Once upon a time, I might have been persuaded that it's good that banking camouflages as private finance while it covertly mobilizes the resources of the state. The theory is that it's much better to have investment mobilized on commercial terms than on political terms, and the pretextual privateness of contemporary banking permits that. You don't want a world in which state resources are allocated based on political connectedness or populist fads rather than investment quality.

The proof is in the pudding, though. The contemporary "private" financial system is shit. It can mobilize resources stupidly — secured against collateral like real-estate, or against least-common-denominator "hard information" like credit scores. But it no longer performs its most essential task: ferreting out and funding good uncollateralized loans. It creates rivers of financial flows from the poor and disorganized to the rich and well-connected. It has profitably, but contrary to domestic public interest, underwritten the near total offshoring of critical industrial capabilities in ways that overtly public finance, whatever else its flaws, would never have allowed. It finances consolidation of industry, and helps organize shareholders into tacit cartels. Despite its privateness and supposed commercial orientation, contemprary finance is hardly immune to cronyism.

For all the obvious pathologies of our politics — in part because those pathologies are obvious and public — I think we would be better off reorganizing finance, disentangling deposits and payments entirely from risk investment, ensuring credit availability by having the state explicitly support investment funds dedicated to forms of economic development we decide are prosocial.

Of course there will be scandals.
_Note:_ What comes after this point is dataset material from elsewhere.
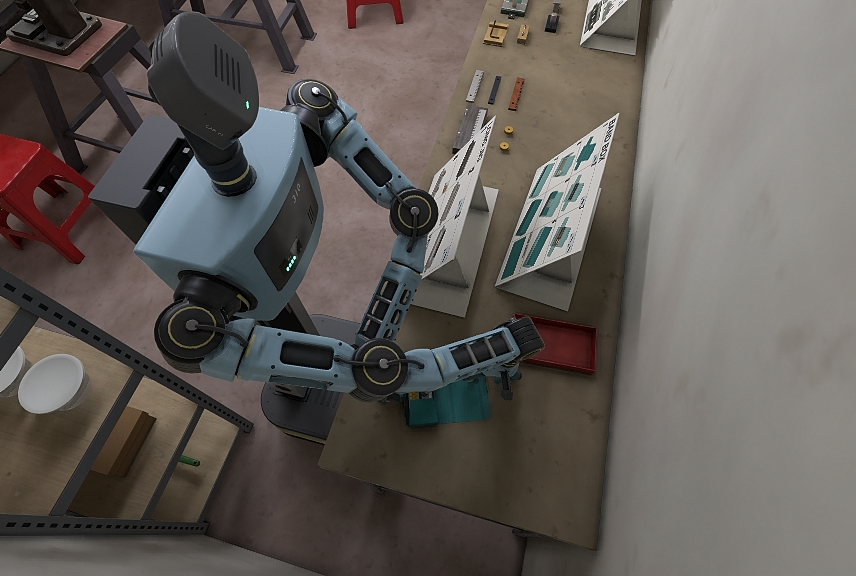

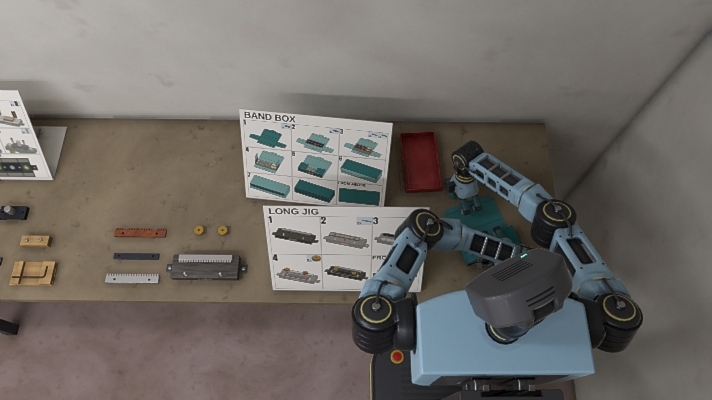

It is an institutional reality that private sector business aggressively markets itself as virtuous, despite its unhidden thirst to maximize the rents it can extract, while the public sector is subject to eternal scrutiny, under which every failure to live up to an ideal of public spiritedness is treated as discrediting of the entire enterprise. But the public sector succeeds at least partially at virtues that the private sector does not even pretend to attempt. The private sector is precisely in the business of doing the self-interested things that in the public sector get called corruption. It's just not labeled corrupt, because treating aggressively in ones own self-interest is what's expected!

A better financial system would include investment funds whose private managers, like contemporary banks, enjoy outsized gains in exchange for exposure to first loss on state-financed investment. But there would be no prevarification about where the money is coming from. It is coming from the state. It is a mobilization of our collective risk-bearing capacity, towards ends that the broad public supports. The composition of our aggregate investment portfolio — the most important edifice that we all collectively construct — would not be pawned off on anonymous market forces. It is the responsibility of the democratic state, however imperfect our democracy remains.


See also Robert Hockett and Saule Omarova


  1. BTFP should be understood as a bet by the Fed that inflation will subside and they can soon revert to the last decade's very low interest rates. This would create capital gains that will help offset losses of banks that reached for yield — but too little yield — buying longer-term, low risk, bonds. (Banks that reached for actual profits by making high-quality unsecured loans are fine, despite rising rates, because the credit spread in those loans can cover this moment's high cost of short-term finance. They'll be at risk, though, if an economic downturn creates a wave of failures to repay.)